En janvier  2013, les hommes de Mokhtar Belmokhtar (encore émir d'AQMI) avaient attaqué In Amenas, le site gazier algérien : 38 civils et 29 djihadistes tués, puis d'autres cibles au Niger. Depuis, les Al-Mourabitoune sont traqués, spécialement ceux du commando d'In Amenas. La perte récente la plus lourde enregistrée par la formation djihadiste a été celle d'Abderrahmane Ould Amer, dit Ahmed Al-Tilemsi, cofondateur de Al-Mourabitoune avec Belmokhtar, et ancien responsable militaire du Mujao (Mouvement pour l'unicité et le jihad en Afrique de l'Ouest) à Gao, tué en décembre  2014 près d'Anéfis, au Nord-Mali. Dans sa revendication, le groupe affirme que l'attaque de La Terrasse a été menée " pour venger notre prophète de l'Occident mécréant qui l'a insulté et moqué, et notre frère Ahmed Tilemsi ".

Un hommage à leur chef mort, une allusion directe à Charlie Hebdo et aux forces françaises qui opèrent contre la formation de Belmokhtar. Mais aucune mention, en revanche, de l'état de suspension dans lequel se trouve le Mali, dans l'attente de la décision de la coalition des groupes armés du Nord-Mali de signer, ou pas, un accord de paix. Pourtant, ce doit être une source de préoccupation pour Al-Mourabitoune et les autres formations djihadistes, dont les actions se sont multipliées au cours des derniers mois.

Le texte de cet accord a déjà été " paraphé " à Alger, le dimanche précédent, par le gouvernement malien et ses alliés. La signature solennelle et finale devrait avoir lieu à Bamako, le 30  mars, à condition que les membres de la Coordination des mouvements de l'Azawad (CMA), réunis à Kidal, leur bastion du Nord-Mali, acceptent de s'y associer. La question est cruciale : si le groupe composé d'ex-rebelles avec une forte dominante touareg refuse de signer, le plan de paix s'écroule. Les opposants à la signature au sein de la CMA, qui pourrait rendre son avis mardi, tentent de faire valoir qu'ils ne trouvent pas dans le texte de réponses satisfaisantes à leurs revendications d'autonomie.

Une ligne contre le djihadisme

Le document, en l'état, a été négocié sous pression pour en finir avec les atermoiements des différentes parties. Le temps presse : les groupes armés se multiplient dans le Nord du Mali. Certains éléments de l'ex-Mujao, par exemple, se retrouvent aussi bien dans Al-Mourabitoune que du côté d'un nouveau groupe antiséparatiste, bras armé de Bamako (le Gatia), laissant craindre un embrasement qui serait un magnifique terrain de jeu pour les groupes djihadistes.

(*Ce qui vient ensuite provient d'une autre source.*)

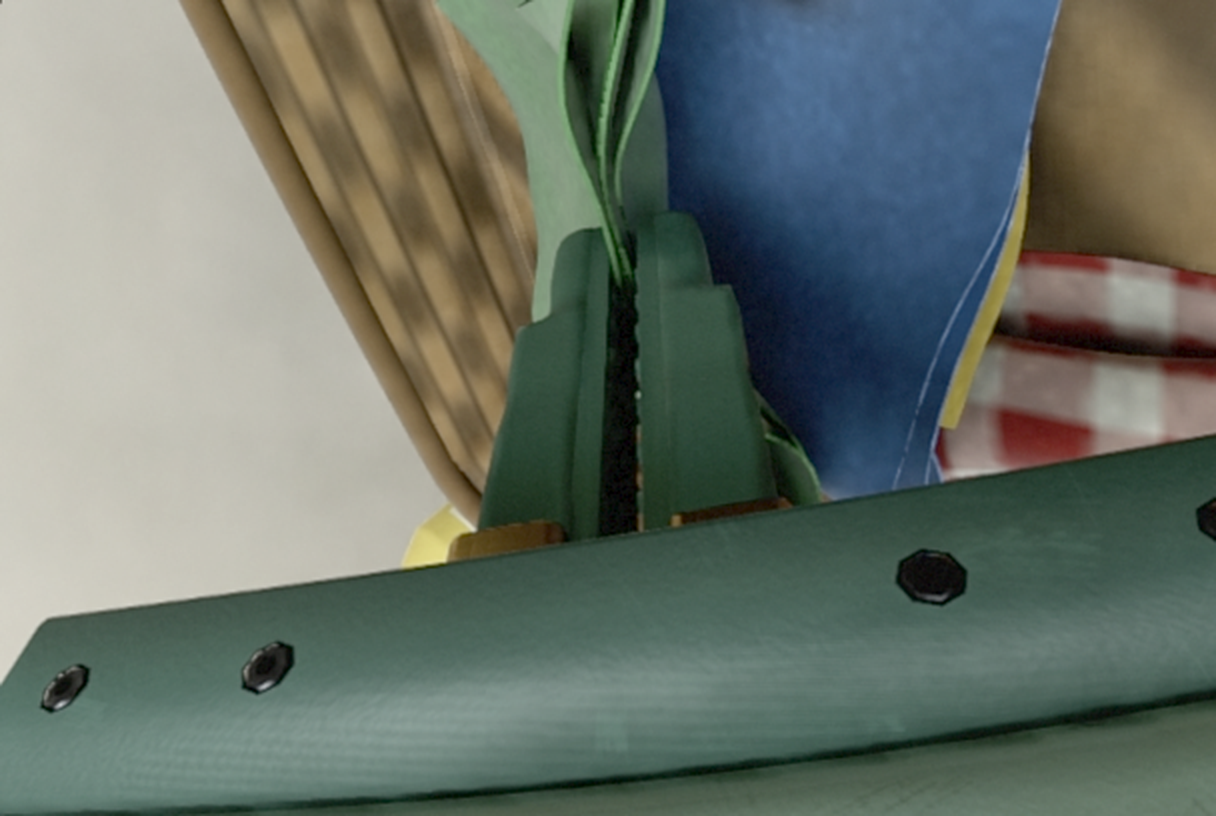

Un accord devrait mettre de l'ordre dans la scissiparité en cours, mais aussi tracer une ligne plus nette contre le djihadisme. Les signataires s'engagent à " combattre le terrorisme " et seront associés à une seconde phase de négociations, au Mali, qui doit créer les conditions d'un nouvel élan pour le Nord, avec une distribution de responsabilités politiques et des bénéfices économiques (notamment miniers). Tout ceci s'oppose aux projets de la galaxie djihadiste, dont l'un des groupes, Ansar Eddine, a distribué récemment des tracts, prévenant les habitants du Nord de se tenir loin de l'ONU ou des forces française de Barkhane, qu'ils affirment pouvoir attaquer à tout moment.

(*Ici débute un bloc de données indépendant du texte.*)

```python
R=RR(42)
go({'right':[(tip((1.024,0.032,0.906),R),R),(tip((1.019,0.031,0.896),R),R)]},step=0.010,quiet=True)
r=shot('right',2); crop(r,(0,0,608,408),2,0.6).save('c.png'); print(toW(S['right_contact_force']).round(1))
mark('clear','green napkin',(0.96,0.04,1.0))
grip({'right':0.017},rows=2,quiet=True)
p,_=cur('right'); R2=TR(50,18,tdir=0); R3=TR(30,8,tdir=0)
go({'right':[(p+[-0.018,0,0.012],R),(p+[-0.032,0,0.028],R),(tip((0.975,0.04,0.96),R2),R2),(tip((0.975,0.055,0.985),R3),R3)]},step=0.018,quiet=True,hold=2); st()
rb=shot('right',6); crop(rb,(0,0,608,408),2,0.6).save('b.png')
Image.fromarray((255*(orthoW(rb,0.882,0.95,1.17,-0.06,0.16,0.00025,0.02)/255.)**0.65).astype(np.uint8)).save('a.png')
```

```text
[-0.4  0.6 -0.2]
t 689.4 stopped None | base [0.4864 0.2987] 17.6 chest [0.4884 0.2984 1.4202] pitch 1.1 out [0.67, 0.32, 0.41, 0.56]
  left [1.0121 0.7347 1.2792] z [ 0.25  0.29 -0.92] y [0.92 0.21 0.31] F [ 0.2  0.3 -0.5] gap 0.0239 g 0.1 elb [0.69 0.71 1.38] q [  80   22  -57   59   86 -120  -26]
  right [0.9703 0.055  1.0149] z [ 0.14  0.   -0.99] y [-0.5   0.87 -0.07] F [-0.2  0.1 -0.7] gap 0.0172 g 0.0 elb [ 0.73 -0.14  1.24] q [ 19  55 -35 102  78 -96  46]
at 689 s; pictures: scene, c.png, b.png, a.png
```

Dimanche à l'aube, à Kidal, cette menace a été mise une nouvelle fois à exécution : une trentaine de roquettes et obus ont visé le camp de l'ONU, à la lisière de la ville. Un casque bleu tchadien a été tué, ainsi que deux enfants dans un camp des environs. Des blessés graves ont été hospitalisés. Le gouvernement malien a affirmé qu'il ne se laisserait " pas intimider par ceux qui n'ont d'autre dessein que de faire éloigner les perspectives de la paix ".